Het overgangsrecht is gericht op bouwwerken die ooit met een vergunning of een melding zijn gebouwd, of een gebruik dat ooit is toegestaan, maar dat nu, vanwege een bestemmings- of beleidswijziging onder het overgangsrecht is gebracht. Ook tientallen jaren aanwezige bouwwerken, die niet met een vergunning zijn gebouwd, of langdurig aanwezig gebruik wordt met het overgangsrecht beschermd. Het overgangsrecht is er op gericht dat deze bouwwerken uiteindelijk verdwijnen of dat het gebruik ervan wordt beƫindigd, zodat de situatie in overeenstemming raakt met de gegeven bestemming.

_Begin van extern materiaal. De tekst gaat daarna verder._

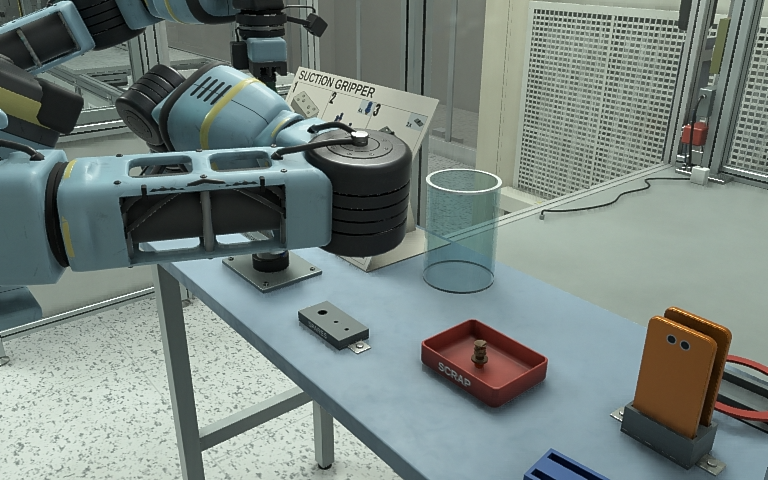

In beginsel mogen de bouwwerken die onder het overgangsrecht vallen, slechts in ondergeschikte mate gedeeltelijk worden vernieuwd en veranderd. Het is niet mogelijk om hiermee geheel of in stappen tot een nieuw bouwwerk te komen.

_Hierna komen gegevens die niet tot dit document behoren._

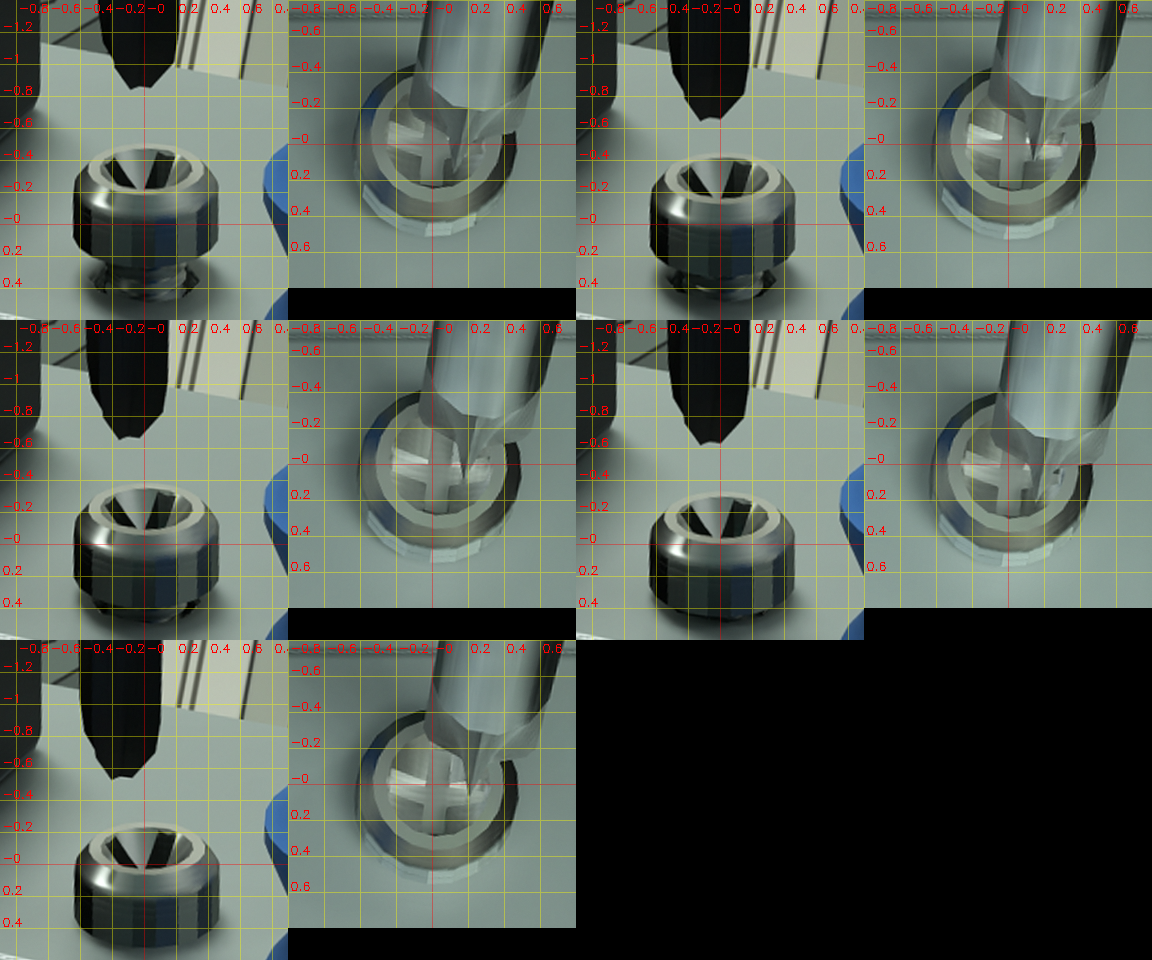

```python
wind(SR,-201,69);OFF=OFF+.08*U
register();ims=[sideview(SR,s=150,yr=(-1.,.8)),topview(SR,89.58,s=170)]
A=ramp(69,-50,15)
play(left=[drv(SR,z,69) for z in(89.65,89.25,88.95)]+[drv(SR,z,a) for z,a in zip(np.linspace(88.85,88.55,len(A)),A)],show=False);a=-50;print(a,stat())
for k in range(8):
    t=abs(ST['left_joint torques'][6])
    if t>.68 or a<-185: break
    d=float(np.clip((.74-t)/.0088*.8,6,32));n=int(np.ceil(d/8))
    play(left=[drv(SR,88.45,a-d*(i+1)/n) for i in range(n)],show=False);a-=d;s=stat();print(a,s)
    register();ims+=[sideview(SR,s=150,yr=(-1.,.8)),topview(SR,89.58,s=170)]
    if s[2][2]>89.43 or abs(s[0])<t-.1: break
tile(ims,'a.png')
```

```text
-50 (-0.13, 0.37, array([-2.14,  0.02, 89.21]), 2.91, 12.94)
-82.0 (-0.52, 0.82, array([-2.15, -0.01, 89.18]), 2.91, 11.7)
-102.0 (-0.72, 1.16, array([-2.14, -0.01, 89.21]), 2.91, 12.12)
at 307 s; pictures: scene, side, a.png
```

2.1.3 Algemene toetsingscriteria

In de regels wordt verwezen naar algemene toetsingscriteria. Dit speelt ten aanzien van het straat- en bebouwingsbeeld, de woonsituatie, de verkeersveiligheid, de milieusituatie, landschappelijke, natuurlijke, cultuurhistorische waarden en de gebruiksmogelijkheden van de aangrenzende gronden. Hieronder volgt een toelichting op deze criteria.

Beschermd stadsgezicht

Bij het toepassen van binnenplanse afwijkingen en wijzigingsbevoegdheden en het verlenen van omgevingsvergunningen moet rekening worden gehouden met de waarden van het beschermd stadsgezicht. De waarden van het beschermd stadsgezicht staan beschreven in bijlage 1.

Het bebouwingsbeeld

Er moet worden gestreefd naar een in stedenbouwkundig opzicht samenhangend bebouwingsbeeld. Dit betekent dat bij bebouwing wordt gestreefd naar:

  • een goede verhouding tussen bouwmassa en open ruimte;
  • een goede bouwhoogte-/breedte-verhouding tussen de bebouwing onderling;
  • een samenhang in bouwvorm/architectonisch beeld tussen bebouwing die ruimtelijk op elkaar is georiĆ«nteerd.

De woonsituatie

Er moet rekening worden gehouden met het instandhouden en garanderen van een redelijke lichttoetreding, een redelijk uitzicht, de aanwezigheid van voldoende privacy en een goed woon- en leefmilieu.

De verkeersveiligheid

Verkeersveiligheid staat onder druk door de toename van (zwaarder) verkeer op de kleinere wegen. Deze wegen worden ook gebruikt voor toeristisch verkeer. Bij functies waarbij het verkeer toeneemt, moet een zorgvuldige afweging plaatsvinden. In een verkeersveilige situatie worden vrije uitzichthoeken bij kruisingen van wegen en uitritten gegarandeerd.

Milieusituatie

Hinder voor omwonenden en een verkeersaantrekkende werking moet worden voorkomen. Bij de situering en omvang van milieubelastende functies moet erop worden gelet dat bestaande milieugevoelige functies niet in het functioneren worden beperkt. Omgekeerd moet er bij uitbreiding of nieuwvestiging van milieugevoelige functies op worden gelet dat bestaande milieubelastende functies niet in het functioneren worden beperkt. Voor de afweging worden de afstanden van de VNG-brochure 'Bedrijven en milieuzonering' (2009) gehanteerd.

Natuurlijke waarden

De natuurlijke waarden die aan het gebied worden toegekend, zijn de waarden die een relatie hebben met de aanwezige geologische, bodemkundige en biologische elementen. De bescherming van de natuurlijke waarden is een afweging die bij iedere ontwikkeling wordt gemaakt. Bij de afweging van het begrip natuurlijke waarden zijn de Natuurbeschermingswet en de Flora- en faunawet steeds onderdeel van het toetsingskader.

Gebruiksmogelijkheden

In principe moeten gronden en gebouwen worden gebruikt overeenkomstig de bestemming. Bij een nieuw gebruik moet altijd worden getoetst aan het huidige gebruik van de aangrenzende bestemmingen. Het aangrenzend gebruik mag niet onevenredig worden gehinderd door het nieuwe gebruik.